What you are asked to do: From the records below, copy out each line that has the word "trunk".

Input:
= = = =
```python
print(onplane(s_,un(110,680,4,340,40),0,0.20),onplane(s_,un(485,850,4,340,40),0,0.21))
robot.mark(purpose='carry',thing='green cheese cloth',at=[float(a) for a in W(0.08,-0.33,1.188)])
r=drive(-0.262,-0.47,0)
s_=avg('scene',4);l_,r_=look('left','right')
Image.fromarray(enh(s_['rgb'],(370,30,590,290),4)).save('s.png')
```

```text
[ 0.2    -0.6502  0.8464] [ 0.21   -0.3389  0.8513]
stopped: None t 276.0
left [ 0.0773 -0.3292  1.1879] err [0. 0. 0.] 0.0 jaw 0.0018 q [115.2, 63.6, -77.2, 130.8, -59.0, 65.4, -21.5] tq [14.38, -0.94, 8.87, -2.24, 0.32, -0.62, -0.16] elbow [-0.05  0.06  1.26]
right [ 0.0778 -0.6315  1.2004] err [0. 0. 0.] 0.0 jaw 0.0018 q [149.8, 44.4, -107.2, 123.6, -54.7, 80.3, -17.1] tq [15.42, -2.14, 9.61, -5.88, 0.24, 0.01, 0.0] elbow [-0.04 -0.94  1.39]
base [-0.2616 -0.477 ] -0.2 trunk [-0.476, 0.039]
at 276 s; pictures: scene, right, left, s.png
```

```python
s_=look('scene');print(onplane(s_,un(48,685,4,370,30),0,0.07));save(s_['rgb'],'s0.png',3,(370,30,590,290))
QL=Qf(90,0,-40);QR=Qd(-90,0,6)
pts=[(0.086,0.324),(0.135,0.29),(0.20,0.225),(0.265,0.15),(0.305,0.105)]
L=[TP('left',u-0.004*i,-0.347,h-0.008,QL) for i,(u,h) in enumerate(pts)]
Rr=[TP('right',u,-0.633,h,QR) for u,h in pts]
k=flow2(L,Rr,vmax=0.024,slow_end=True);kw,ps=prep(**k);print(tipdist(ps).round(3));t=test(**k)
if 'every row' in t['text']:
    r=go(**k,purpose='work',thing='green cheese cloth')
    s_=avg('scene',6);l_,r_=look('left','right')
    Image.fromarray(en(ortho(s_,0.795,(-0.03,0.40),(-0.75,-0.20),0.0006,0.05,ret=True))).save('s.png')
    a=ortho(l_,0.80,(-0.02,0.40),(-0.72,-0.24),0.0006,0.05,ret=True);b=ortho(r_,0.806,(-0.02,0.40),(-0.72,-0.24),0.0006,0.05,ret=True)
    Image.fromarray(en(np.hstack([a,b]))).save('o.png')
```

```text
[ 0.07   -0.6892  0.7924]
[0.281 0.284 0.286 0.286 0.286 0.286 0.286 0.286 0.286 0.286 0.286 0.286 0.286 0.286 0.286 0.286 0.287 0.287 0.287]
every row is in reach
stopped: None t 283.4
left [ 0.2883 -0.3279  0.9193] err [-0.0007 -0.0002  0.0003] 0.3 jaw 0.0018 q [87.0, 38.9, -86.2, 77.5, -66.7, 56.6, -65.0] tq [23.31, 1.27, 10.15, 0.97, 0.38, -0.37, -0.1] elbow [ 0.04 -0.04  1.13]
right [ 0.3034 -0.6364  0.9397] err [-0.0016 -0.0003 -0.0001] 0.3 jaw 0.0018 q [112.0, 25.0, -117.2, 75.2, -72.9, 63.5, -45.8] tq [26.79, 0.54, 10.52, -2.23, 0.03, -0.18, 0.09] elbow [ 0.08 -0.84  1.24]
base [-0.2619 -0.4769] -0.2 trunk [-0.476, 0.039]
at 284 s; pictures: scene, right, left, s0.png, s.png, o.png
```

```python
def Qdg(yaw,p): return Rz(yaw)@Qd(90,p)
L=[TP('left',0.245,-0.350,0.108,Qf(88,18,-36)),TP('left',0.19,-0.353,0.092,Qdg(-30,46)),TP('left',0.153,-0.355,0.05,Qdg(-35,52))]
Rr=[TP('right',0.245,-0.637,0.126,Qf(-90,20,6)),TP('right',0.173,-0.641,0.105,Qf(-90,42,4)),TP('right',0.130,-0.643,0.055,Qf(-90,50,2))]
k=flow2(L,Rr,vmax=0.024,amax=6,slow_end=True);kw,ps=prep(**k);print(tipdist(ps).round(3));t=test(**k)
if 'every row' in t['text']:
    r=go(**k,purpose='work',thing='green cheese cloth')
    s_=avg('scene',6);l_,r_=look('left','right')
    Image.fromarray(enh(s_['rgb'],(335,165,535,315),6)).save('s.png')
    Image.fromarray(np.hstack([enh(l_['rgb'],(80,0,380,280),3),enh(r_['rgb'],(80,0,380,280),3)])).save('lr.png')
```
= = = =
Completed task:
base [-0.2616 -0.477 ] -0.2 trunk [-0.476, 0.039]
base [-0.2619 -0.4769] -0.2 trunk [-0.476, 0.039]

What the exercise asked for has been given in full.